The union drive was launched publicly in October and culminated in an election earlier this month. Results, tallied Friday by the National Labor Relations Board, show workers voted 248 to 44 to be represented by the Washington, D.C.-based NewsGuild-Communications Workers of America.
“We respect the outcome of the election and look forward to productive conversations with union leadership as we move forward,” said Marisa Kollias, spokeswoman for Tronc Inc., The Times’ parent. “We remain committed to ensuring that the Los Angeles Times is a leading source for news and information and to producing the award-winning journalism our readers rely on.”
Guild organizer Kristina Bui, a copy editor at The Times, said: “This was a long time coming, and we’re all thrilled that this has finally happened. The newsroom has put up with so much disruption and mismanagement, and this vote just underscores how much of a say we need to have in the decision-making process. The newsroom is demanding a seat at the bargaining table.”
A staff organizing committee of 44 Times journalists had urged workers to unionize in response to years of corporate turnover, advertising declines and cutbacks that have shrunk The Times’ staff from more than 1,000 in the late 1990s to fewer than 400 today.
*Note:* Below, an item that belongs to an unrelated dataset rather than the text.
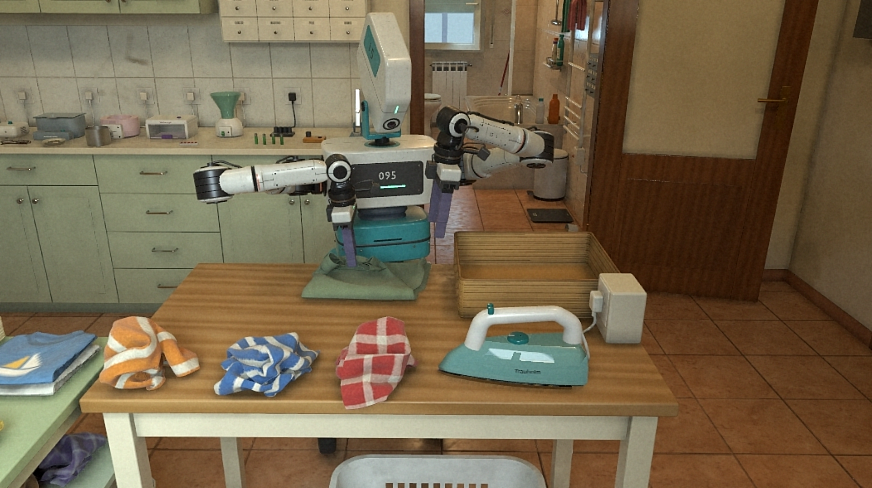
Management, in emails to workers, said a union would not be able to solve the fundamental financial challenges facing The Times and other newspaper companies, which have faced steady declines in print advertising revenue coupled with much slower growth — or declines — in online revenue.
Through the first nine months of last year, Tronc reported that print advertising revenue was down 17% from the same period a year earlier, while the company’s digital ad revenue fell 6%.
The NewsGuild, formed in 1933, represents 25,000 journalists, including reporters and editors at the New York Times, Washington Post and Wall Street Journal. The Los Angeles Times was one of the few major U.S. newspapers whose journalists were not part of a union.